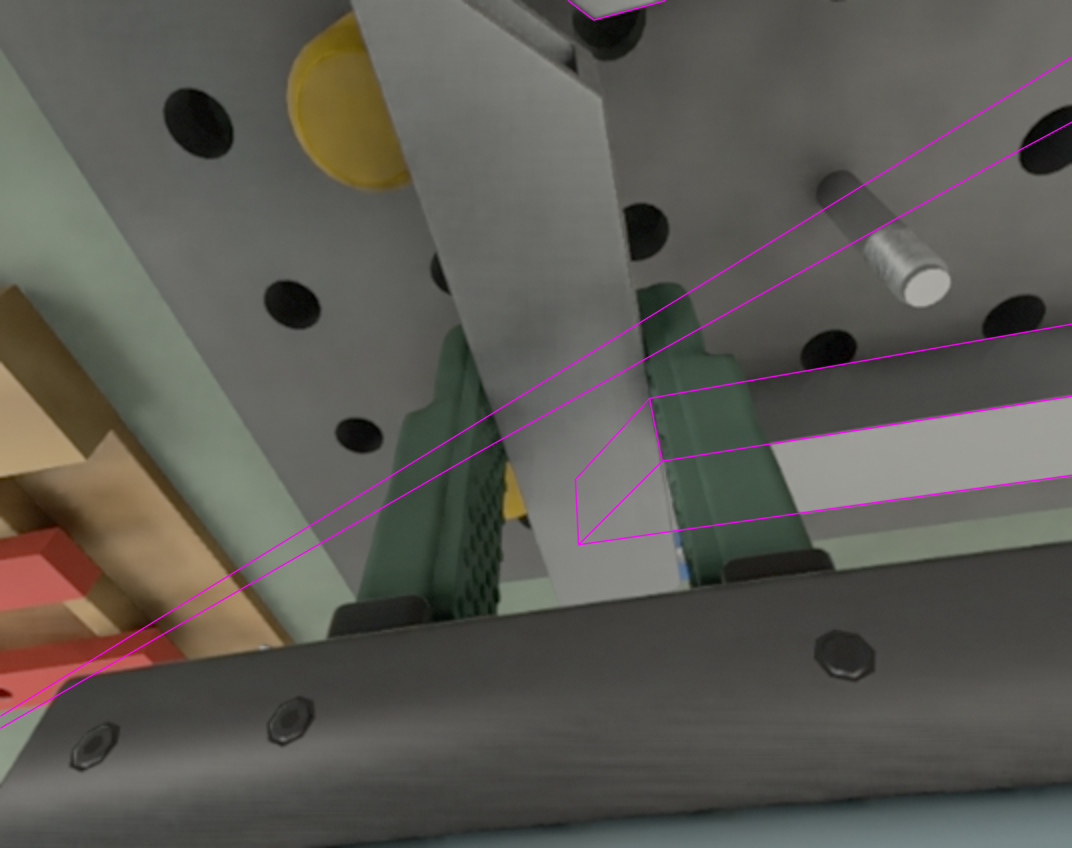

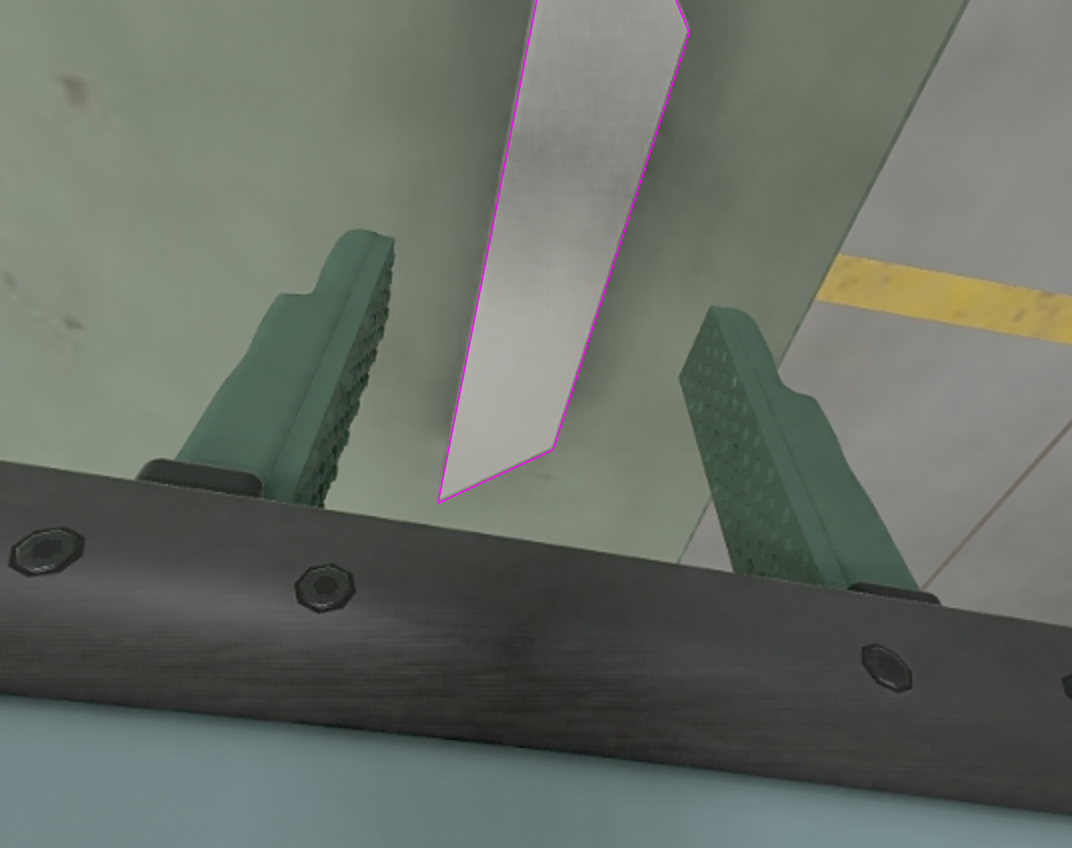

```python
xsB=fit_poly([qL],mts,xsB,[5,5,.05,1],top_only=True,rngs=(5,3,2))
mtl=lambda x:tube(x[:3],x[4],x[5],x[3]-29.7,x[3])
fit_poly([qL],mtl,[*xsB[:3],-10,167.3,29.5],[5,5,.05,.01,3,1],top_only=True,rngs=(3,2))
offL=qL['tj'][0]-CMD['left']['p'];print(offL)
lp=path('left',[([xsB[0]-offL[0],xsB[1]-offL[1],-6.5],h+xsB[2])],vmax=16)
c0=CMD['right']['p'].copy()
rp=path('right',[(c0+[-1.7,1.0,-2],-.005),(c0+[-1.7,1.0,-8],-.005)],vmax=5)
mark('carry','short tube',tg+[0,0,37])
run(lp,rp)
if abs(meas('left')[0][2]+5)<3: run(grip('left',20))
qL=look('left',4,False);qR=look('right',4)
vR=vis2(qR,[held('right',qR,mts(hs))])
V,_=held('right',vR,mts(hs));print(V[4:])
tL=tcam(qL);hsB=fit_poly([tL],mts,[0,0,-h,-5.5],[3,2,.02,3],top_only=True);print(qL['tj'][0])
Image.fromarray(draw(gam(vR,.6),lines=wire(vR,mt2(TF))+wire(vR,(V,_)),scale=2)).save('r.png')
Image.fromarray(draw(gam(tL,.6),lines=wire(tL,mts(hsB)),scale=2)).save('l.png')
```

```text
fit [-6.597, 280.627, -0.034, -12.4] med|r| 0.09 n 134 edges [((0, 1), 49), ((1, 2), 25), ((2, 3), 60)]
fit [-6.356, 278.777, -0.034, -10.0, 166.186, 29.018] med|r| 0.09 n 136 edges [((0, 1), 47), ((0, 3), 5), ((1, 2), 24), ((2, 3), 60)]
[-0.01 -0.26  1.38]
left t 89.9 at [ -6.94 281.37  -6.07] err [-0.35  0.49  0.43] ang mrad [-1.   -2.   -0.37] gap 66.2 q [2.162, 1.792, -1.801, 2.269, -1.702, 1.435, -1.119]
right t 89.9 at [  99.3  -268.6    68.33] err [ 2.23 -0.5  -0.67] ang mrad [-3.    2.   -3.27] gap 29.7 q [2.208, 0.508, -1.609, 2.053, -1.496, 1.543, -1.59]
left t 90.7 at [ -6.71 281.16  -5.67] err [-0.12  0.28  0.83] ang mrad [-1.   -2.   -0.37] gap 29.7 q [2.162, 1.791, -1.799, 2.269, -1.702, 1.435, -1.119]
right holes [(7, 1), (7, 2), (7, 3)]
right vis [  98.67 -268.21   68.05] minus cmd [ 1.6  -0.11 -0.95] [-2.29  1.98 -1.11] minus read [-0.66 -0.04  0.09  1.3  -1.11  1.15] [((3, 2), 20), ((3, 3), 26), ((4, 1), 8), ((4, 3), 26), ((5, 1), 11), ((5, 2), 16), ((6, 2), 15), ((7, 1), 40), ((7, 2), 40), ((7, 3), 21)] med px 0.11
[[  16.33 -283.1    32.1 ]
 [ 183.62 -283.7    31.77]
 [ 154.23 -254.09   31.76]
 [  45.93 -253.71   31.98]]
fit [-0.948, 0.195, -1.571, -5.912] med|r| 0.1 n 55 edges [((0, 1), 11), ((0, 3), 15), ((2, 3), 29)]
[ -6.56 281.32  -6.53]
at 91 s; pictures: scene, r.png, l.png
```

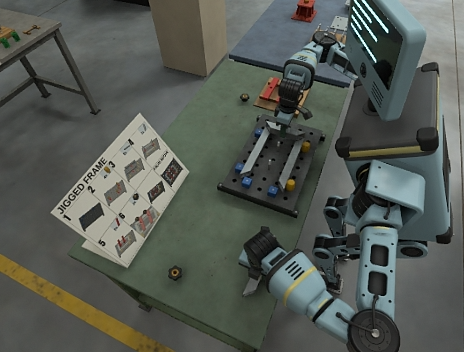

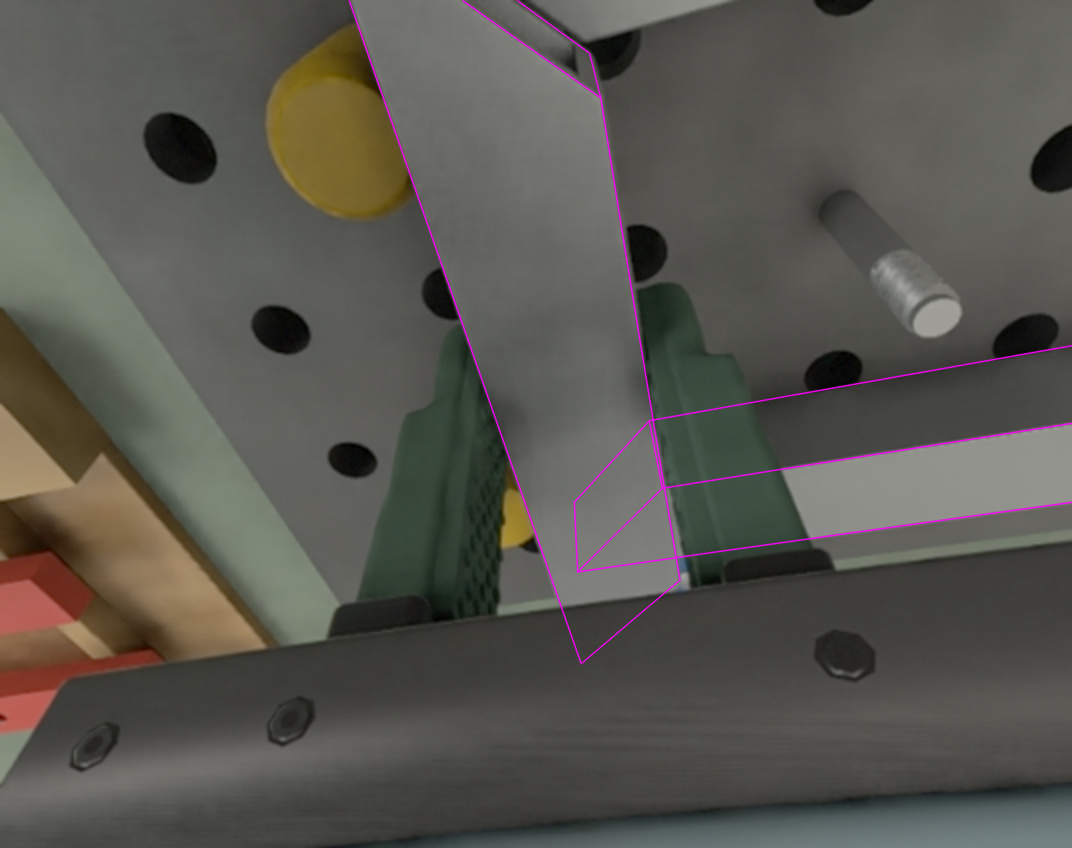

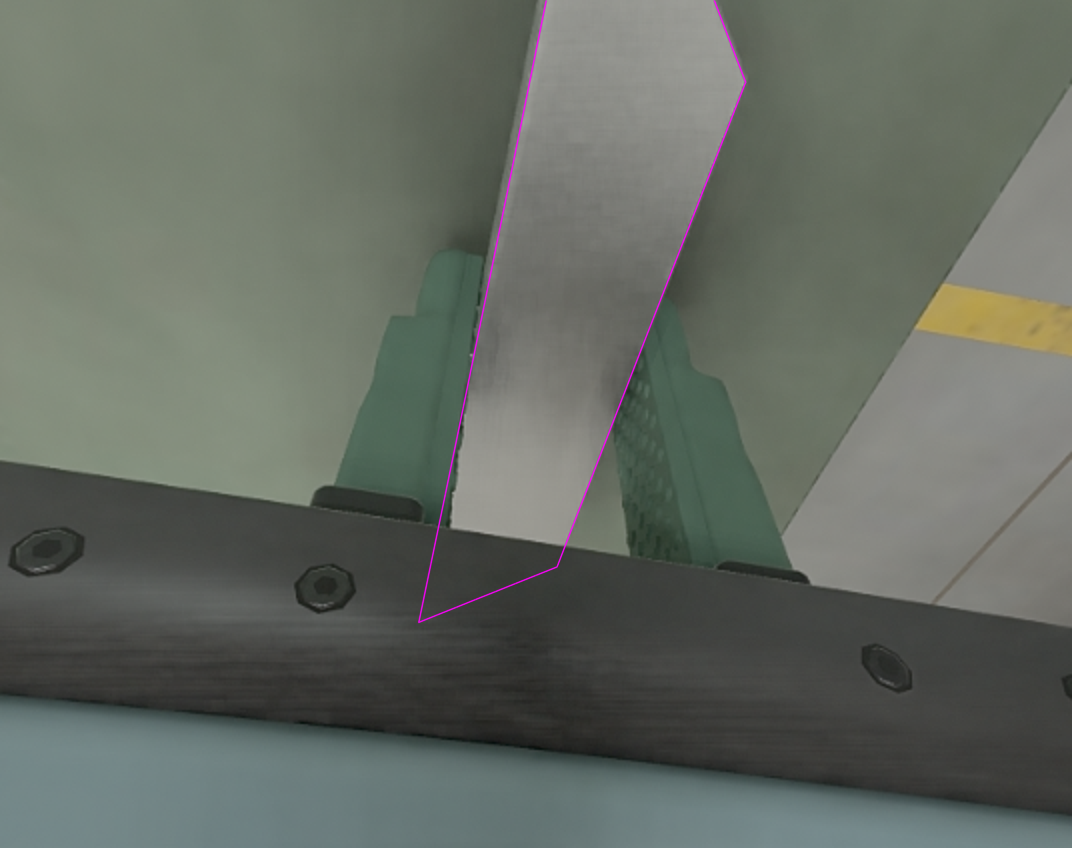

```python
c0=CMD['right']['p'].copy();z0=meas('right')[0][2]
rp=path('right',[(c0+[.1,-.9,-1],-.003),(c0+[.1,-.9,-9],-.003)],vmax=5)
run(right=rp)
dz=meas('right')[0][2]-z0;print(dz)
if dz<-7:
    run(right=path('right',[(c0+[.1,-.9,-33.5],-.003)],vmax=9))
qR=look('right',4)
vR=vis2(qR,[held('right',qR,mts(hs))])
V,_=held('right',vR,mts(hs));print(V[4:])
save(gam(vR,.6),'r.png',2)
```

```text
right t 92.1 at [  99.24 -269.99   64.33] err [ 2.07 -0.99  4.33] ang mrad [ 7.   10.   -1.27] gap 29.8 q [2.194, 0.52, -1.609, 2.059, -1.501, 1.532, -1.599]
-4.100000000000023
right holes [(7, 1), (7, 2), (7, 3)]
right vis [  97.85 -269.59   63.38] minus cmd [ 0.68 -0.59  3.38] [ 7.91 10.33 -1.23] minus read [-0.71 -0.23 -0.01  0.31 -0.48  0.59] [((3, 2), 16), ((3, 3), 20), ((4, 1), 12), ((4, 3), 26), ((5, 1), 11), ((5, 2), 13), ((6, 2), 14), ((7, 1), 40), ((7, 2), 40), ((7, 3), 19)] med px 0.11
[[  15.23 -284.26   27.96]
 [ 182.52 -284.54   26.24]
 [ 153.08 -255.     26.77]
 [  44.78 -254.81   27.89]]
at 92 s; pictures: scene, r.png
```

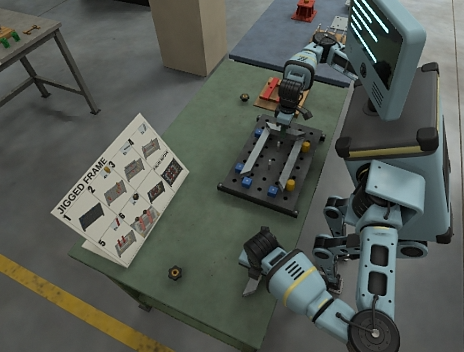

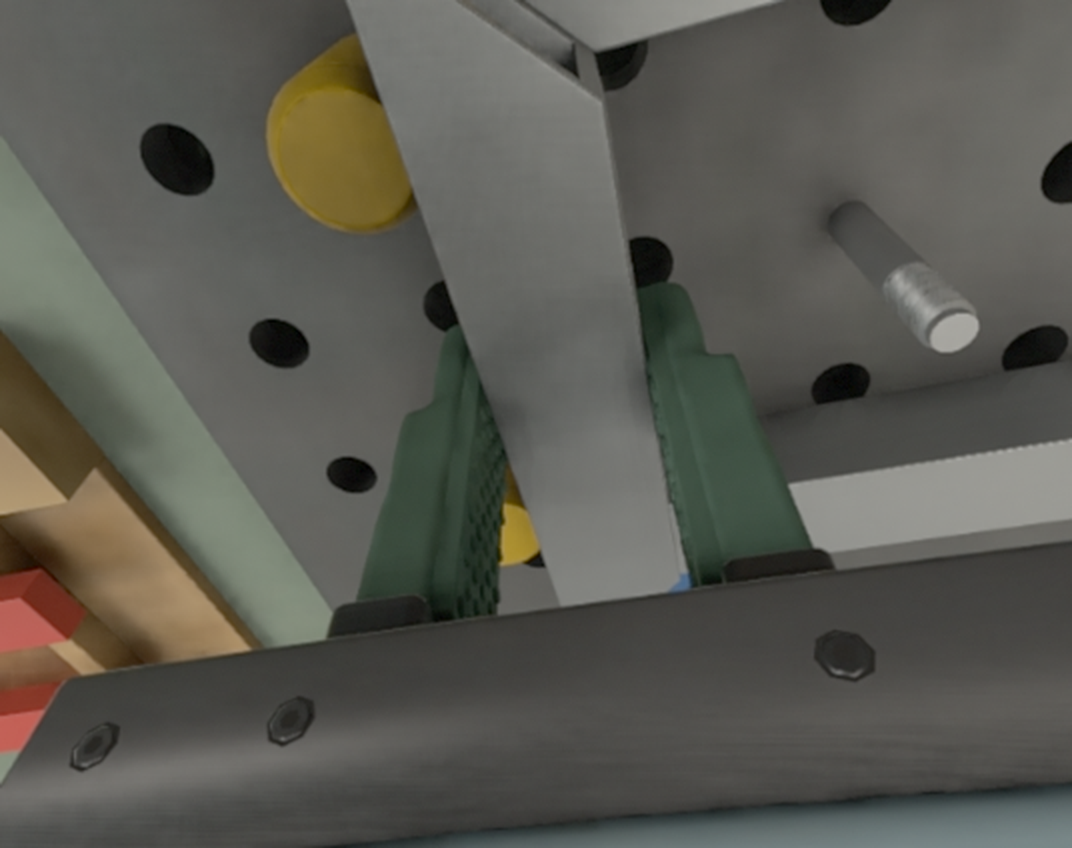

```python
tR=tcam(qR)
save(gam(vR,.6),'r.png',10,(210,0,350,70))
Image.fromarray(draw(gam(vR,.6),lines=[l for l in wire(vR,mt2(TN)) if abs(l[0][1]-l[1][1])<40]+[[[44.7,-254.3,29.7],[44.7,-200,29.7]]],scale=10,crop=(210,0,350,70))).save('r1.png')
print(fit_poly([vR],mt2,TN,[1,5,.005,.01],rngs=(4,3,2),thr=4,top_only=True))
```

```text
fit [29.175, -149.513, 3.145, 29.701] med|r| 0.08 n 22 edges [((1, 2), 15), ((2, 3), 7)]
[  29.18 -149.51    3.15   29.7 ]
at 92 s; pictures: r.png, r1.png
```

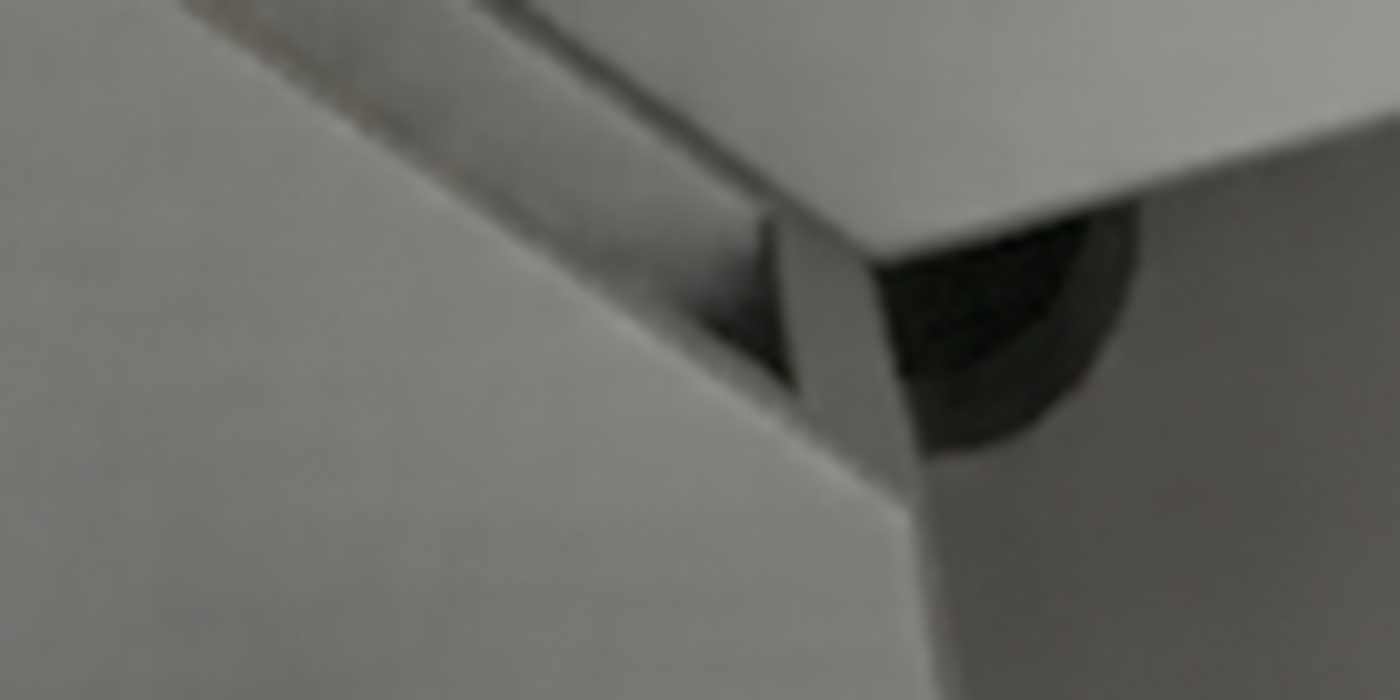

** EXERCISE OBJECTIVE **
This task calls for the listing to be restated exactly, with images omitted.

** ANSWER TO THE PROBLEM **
```python
xsB=fit_poly([qL],mts,xsB,[5,5,.05,1],top_only=True,rngs=(5,3,2))
mtl=lambda x:tube(x[:3],x[4],x[5],x[3]-29.7,x[3])
fit_poly([qL],mtl,[*xsB[:3],-10,167.3,29.5],[5,5,.05,.01,3,1],top_only=True,rngs=(3,2))
offL=qL['tj'][0]-CMD['left']['p'];print(offL)
lp=path('left',[([xsB[0]-offL[0],xsB[1]-offL[1],-6.5],h+xsB[2])],vmax=16)
c0=CMD['right']['p'].copy()
rp=path('right',[(c0+[-1.7,1.0,-2],-.005),(c0+[-1.7,1.0,-8],-.005)],vmax=5)
mark('carry','short tube',tg+[0,0,37])
run(lp,rp)
if abs(meas('left')[0][2]+5)<3: run(grip('left',20))
qL=look('left',4,False);qR=look('right',4)
vR=vis2(qR,[held('right',qR,mts(hs))])
V,_=held('right',vR,mts(hs));print(V[4:])
tL=tcam(qL);hsB=fit_poly([tL],mts,[0,0,-h,-5.5],[3,2,.02,3],top_only=True);print(qL['tj'][0])
Image.fromarray(draw(gam(vR,.6),lines=wire(vR,mt2(TF))+wire(vR,(V,_)),scale=2)).save('r.png')
Image.fromarray(draw(gam(tL,.6),lines=wire(tL,mts(hsB)),scale=2)).save('l.png')
```

```text
fit [-6.597, 280.627, -0.034, -12.4] med|r| 0.09 n 134 edges [((0, 1), 49), ((1, 2), 25), ((2, 3), 60)]
fit [-6.356, 278.777, -0.034, -10.0, 166.186, 29.018] med|r| 0.09 n 136 edges [((0, 1), 47), ((0, 3), 5), ((1, 2), 24), ((2, 3), 60)]
[-0.01 -0.26  1.38]
left t 89.9 at [ -6.94 281.37  -6.07] err [-0.35  0.49  0.43] ang mrad [-1.   -2.   -0.37] gap 66.2 q [2.162, 1.792, -1.801, 2.269, -1.702, 1.435, -1.119]
right t 89.9 at [  99.3  -268.6    68.33] err [ 2.23 -0.5  -0.67] ang mrad [-3.    2.   -3.27] gap 29.7 q [2.208, 0.508, -1.609, 2.053, -1.496, 1.543, -1.59]
left t 90.7 at [ -6.71 281.16  -5.67] err [-0.12  0.28  0.83] ang mrad [-1.   -2.   -0.37] gap 29.7 q [2.162, 1.791, -1.799, 2.269, -1.702, 1.435, -1.119]
right holes [(7, 1), (7, 2), (7, 3)]
right vis [  98.67 -268.21   68.05] minus cmd [ 1.6  -0.11 -0.95] [-2.29  1.98 -1.11] minus read [-0.66 -0.04  0.09  1.3  -1.11  1.15] [((3, 2), 20), ((3, 3), 26), ((4, 1), 8), ((4, 3), 26), ((5, 1), 11), ((5, 2), 16), ((6, 2), 15), ((7, 1), 40), ((7, 2), 40), ((7, 3), 21)] med px 0.11
[[  16.33 -283.1    32.1 ]
 [ 183.62 -283.7    31.77]
 [ 154.23 -254.09   31.76]
 [  45.93 -253.71   31.98]]
fit [-0.948, 0.195, -1.571, -5.912] med|r| 0.1 n 55 edges [((0, 1), 11), ((0, 3), 15), ((2, 3), 29)]
[ -6.56 281.32  -6.53]
at 91 s; pictures: scene, r.png, l.png
```




```python
c0=CMD['right']['p'].copy();z0=meas('right')[0][2]
rp=path('right',[(c0+[.1,-.9,-1],-.003),(c0+[.1,-.9,-9],-.003)],vmax=5)
run(right=rp)
dz=meas('right')[0][2]-z0;print(dz)
if dz<-7:
    run(right=path('right',[(c0+[.1,-.9,-33.5],-.003)],vmax=9))
qR=look('right',4)
vR=vis2(qR,[held('right',qR,mts(hs))])
V,_=held('right',vR,mts(hs));print(V[4:])
save(gam(vR,.6),'r.png',2)
```

```text
right t 92.1 at [  99.24 -269.99   64.33] err [ 2.07 -0.99  4.33] ang mrad [ 7.   10.   -1.27] gap 29.8 q [2.194, 0.52, -1.609, 2.059, -1.501, 1.532, -1.599]
-4.100000000000023
right holes [(7, 1), (7, 2), (7, 3)]
right vis [  97.85 -269.59   63.38] minus cmd [ 0.68 -0.59  3.38] [ 7.91 10.33 -1.23] minus read [-0.71 -0.23 -0.01  0.31 -0.48  0.59] [((3, 2), 16), ((3, 3), 20), ((4, 1), 12), ((4, 3), 26), ((5, 1), 11), ((5, 2), 13), ((6, 2), 14), ((7, 1), 40), ((7, 2), 40), ((7, 3), 19)] med px 0.11
[[  15.23 -284.26   27.96]
 [ 182.52 -284.54   26.24]
 [ 153.08 -255.     26.77]
 [  44.78 -254.81   27.89]]
at 92 s; pictures: scene, r.png
```



```python
tR=tcam(qR)
save(gam(vR,.6),'r.png',10,(210,0,350,70))
Image.fromarray(draw(gam(vR,.6),lines=[l for l in wire(vR,mt2(TN)) if abs(l[0][1]-l[1][1])<40]+[[[44.7,-254.3,29.7],[44.7,-200,29.7]]],scale=10,crop=(210,0,350,70))).save('r1.png')
print(fit_poly([vR],mt2,TN,[1,5,.005,.01],rngs=(4,3,2),thr=4,top_only=True))
```

```text
fit [29.175, -149.513, 3.145, 29.701] med|r| 0.08 n 22 edges [((1, 2), 15), ((2, 3), 7)]
[  29.18 -149.51    3.15   29.7 ]
at 92 s; pictures: r.png, r1.png
```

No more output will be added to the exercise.